DIREITO PROCESSUAL PENAL — AgRg no RHC 215800
Análise documental baseada na ementa oficial do Superior Tribunal de Justiça, organizada para consulta e compreensão do precedente.
Comentário editorial
Nesta leitura prática, a decisão é organizada para mostrar o que o STJ efetivamente registrou e quais dados devem ser conferidos antes de transportar o entendimento para uma situação cotidiana. O recorte processual é AgRg no RHC, julgado por QUINTA TURMA, sob relatoria de RIBEIRO DANTAS.
Para o cidadão, o ponto essencial é não tratar a ementa como uma regra automática: fatos, pedidos, fase processual e legislação aplicável precisam ser comparados com o caso concreto.
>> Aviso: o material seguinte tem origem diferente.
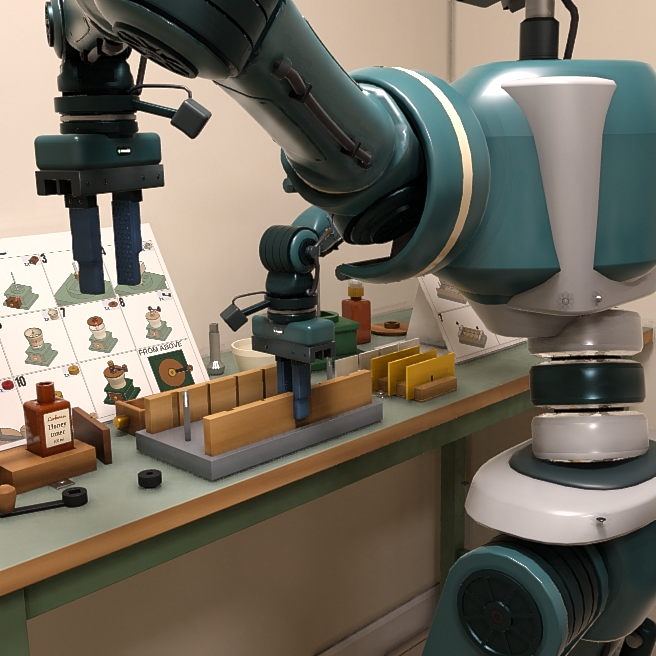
Quando o julgamento repercutir em mobilidade, veículos, sanções ou direitos do condutor, essa conexão deve estar expressa no próprio texto oficial.
Pontos centrais da ementa
- Agravo regimental interposto contra decisão monocrática que não conheceu de recurso ordinário em habeas corpus, no qual o agravante alegava nulidade em relação à interceptação telefônica, à não realização de interrogatório e à ouvida de testemunhas arroladas pela defesa, além do indeferimento de perícia técnica de voz.
- A questão em discussão consiste em saber se há nulidade processual decorrente da não realização de diligências essenciais, como perícia técnica de voz, e se o habeas corpus é a via adequada para discutir tais nulidades, considerando que a apelação interposta ainda está pendente de julgamento.
- A Corte entendeu que o habeas corpus não é a via adequada para o julgamento antecipado de matéria que foi objeto de recurso de apelação já interposto pela defesa, estando em consonância com a jurisprudência do Superior Tribunal de Justiça.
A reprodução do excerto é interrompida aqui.